Today kicks off Habitat for Humanity’s International Women Build Week

News Photo by Darby Hinkley Habitat for Humanity Northeast Michigan Executive Director Ted Fines and Jenny Nestell, home ownership program coordinator and volunteer coordinator, hold up International Women Build Week T-shirts. The public is welcome to participate in virtual events this week honoring Women Build.

ALPENA — Today is International Women’s Day, and the first day of Habitat for Humanity’s International Women Build Week.

In a traditional non-pandemic year, live events would be planned throughout the week to celebrate and encourage women to participate in volunteering for Habitat for Humanity.

But this year, it’s all virtual, said Habitat for Humanity Northeast Michigan Executive Director Ted Fines.

“So we are putting together a Zoom meeting with some community members, and we have a couple women coming in to speak on the Zoom meeting about what they’re doing,” said Jenny Nestell, home ownership program coordinator and volunteer coordinator for Habitat for Humanity Northeast Michigan. “We have one that has actually done three builds for Habitat — one was in Hawaii, one was in Portugal, and one was in Africa.”

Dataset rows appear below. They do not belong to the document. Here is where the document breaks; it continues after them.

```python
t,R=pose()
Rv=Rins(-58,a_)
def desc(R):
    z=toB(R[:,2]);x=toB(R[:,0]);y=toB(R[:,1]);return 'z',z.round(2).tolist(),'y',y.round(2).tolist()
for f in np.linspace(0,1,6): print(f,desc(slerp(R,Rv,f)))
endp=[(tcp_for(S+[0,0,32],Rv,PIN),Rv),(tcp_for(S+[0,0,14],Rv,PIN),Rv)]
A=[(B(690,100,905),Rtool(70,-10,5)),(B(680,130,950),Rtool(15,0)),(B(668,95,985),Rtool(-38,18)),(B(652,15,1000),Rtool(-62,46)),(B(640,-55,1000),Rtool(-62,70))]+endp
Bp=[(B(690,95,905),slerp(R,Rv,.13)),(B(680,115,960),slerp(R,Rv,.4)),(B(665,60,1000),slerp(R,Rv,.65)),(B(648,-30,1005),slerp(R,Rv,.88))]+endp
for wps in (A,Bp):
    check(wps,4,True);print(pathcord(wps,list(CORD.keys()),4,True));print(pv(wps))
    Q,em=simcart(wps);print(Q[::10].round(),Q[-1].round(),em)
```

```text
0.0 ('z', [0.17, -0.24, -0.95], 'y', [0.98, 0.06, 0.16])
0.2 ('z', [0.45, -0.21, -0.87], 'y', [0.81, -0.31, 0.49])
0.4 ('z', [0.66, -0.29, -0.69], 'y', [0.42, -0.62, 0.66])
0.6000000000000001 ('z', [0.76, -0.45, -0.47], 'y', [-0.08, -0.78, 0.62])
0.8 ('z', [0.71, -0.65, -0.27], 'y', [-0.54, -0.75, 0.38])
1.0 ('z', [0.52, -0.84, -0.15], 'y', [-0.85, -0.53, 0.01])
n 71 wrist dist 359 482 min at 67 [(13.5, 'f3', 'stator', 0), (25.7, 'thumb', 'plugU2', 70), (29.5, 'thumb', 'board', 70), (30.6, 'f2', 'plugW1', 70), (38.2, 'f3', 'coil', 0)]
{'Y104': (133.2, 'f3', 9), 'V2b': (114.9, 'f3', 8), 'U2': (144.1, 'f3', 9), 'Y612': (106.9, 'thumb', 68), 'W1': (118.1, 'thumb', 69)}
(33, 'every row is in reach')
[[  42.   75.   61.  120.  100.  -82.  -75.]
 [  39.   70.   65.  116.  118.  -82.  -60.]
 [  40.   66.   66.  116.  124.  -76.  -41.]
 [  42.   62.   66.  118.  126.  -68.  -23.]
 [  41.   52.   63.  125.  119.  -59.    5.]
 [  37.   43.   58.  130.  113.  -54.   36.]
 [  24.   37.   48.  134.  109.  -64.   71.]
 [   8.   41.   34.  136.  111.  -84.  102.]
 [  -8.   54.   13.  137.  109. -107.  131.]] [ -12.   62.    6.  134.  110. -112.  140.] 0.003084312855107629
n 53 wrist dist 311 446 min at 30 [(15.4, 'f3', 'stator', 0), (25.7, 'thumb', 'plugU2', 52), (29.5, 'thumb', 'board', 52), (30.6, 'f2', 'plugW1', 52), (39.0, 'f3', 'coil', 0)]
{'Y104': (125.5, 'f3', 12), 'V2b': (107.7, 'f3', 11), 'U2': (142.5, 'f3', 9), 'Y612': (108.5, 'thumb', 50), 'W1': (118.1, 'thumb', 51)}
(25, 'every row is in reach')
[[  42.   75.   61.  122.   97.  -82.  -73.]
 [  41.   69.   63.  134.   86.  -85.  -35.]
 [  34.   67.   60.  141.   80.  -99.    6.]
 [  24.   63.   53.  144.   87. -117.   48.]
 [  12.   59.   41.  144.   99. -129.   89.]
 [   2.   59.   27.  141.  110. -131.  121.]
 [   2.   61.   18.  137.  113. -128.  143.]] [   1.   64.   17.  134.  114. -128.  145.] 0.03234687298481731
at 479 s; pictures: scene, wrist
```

“Her name is Sue Madden, and she lives outside of Onaway — Black Lake,” Fines added. “So she’s local.”

Madden will share in the Zoom call some of her experiences in participating in Habitat builds around the world.

The Zoom call will be held on Wednesday. For the connection information and time, email Nestell at jennifer.nestell@habitatnemi.org.

Gretchen Kirschner from Builders FirstSource in Alpena will also be speaking on the Zoom call.

She will talk about being a woman in a construction-related field and what led her to take on that role, Nestell said.

“It’s the education,” Nestell said of the Women Build Zoom presentations.

She wants to connect women with the resources they need to either get housing help, or help others with their housing by volunteering.

“It’s letting these women know that one, there are programs that can help them,” she said. “Two, if you’re scared to fill out a mortgage application, we can help you. Don’t be afraid. If you’ve got bad credit, don’t be afraid. Come in and talk to us. And volunteer. Come and help us with a wheelchair ramp build. Come and help us when we get a home build. Pick up a hammer.”

Fines said they are one of only a handful of Habitats in the state participating in International Women Build Week.

“It’s amazing how active we are as an affiliate, as far as advocacy and Women Build,” he said. “We’re participating with Lowe’s in Gaylord.”

He said they received a $5,000 grant from Habitat International, and Lowe’s is sponsoring this Women Build event.

Nestell said everyone is welcome to come help with builds. And you don’t have to be a woman, but this week is just focusing on women.

“They don’t have to come with any experience to help,” Nestell noted. “We’ll teach you how to do it.”

Fines said more advocacy events are to come this spring.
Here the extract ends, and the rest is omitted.